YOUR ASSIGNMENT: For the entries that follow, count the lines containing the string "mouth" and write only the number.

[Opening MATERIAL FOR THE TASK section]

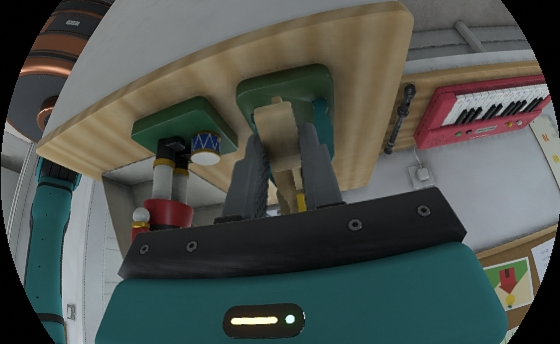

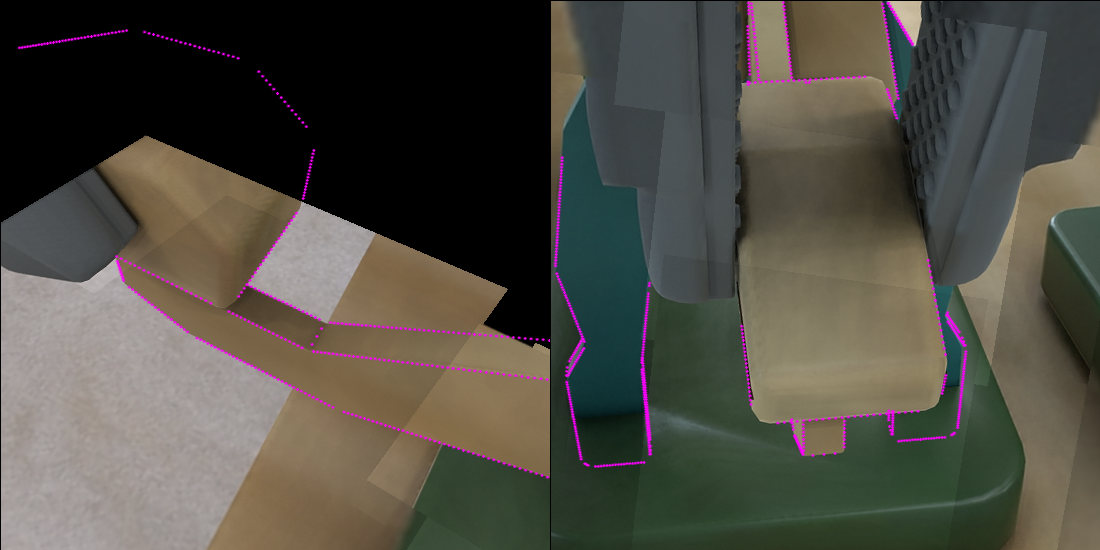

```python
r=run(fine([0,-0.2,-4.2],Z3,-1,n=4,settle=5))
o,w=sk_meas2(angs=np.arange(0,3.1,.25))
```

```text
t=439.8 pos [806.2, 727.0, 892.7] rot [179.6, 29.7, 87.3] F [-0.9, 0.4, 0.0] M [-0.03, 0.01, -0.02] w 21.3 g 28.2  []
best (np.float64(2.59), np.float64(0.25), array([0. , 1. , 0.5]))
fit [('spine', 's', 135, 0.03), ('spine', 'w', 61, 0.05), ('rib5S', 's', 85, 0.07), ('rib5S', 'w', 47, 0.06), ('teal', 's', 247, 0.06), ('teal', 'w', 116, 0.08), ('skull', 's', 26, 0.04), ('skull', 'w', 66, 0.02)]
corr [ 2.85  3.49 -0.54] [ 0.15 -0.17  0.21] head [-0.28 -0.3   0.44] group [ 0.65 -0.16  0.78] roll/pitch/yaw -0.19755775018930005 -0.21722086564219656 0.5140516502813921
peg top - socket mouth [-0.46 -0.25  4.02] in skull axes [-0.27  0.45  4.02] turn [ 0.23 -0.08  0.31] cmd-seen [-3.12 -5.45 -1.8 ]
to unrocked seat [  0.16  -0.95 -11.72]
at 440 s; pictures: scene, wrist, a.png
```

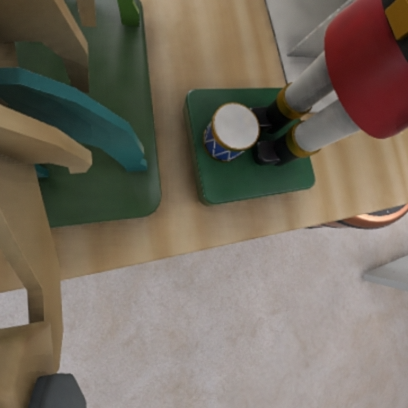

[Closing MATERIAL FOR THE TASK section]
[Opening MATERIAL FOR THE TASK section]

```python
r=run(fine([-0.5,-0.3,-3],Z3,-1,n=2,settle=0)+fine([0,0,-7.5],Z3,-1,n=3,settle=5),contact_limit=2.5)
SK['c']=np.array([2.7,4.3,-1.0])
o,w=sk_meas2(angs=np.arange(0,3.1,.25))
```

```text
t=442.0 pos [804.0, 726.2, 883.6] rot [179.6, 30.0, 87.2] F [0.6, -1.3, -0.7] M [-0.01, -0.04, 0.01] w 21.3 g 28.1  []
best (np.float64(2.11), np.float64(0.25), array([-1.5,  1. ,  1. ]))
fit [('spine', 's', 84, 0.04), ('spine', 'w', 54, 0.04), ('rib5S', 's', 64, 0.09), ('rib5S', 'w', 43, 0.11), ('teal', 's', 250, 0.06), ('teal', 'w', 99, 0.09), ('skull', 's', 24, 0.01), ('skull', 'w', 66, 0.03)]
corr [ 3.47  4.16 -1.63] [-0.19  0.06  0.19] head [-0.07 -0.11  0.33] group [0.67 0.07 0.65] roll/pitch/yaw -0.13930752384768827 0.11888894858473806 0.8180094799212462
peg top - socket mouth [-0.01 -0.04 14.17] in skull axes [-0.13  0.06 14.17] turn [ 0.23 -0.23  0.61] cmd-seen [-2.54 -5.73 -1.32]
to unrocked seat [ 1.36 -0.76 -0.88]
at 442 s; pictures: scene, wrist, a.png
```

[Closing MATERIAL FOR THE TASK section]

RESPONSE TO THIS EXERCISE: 2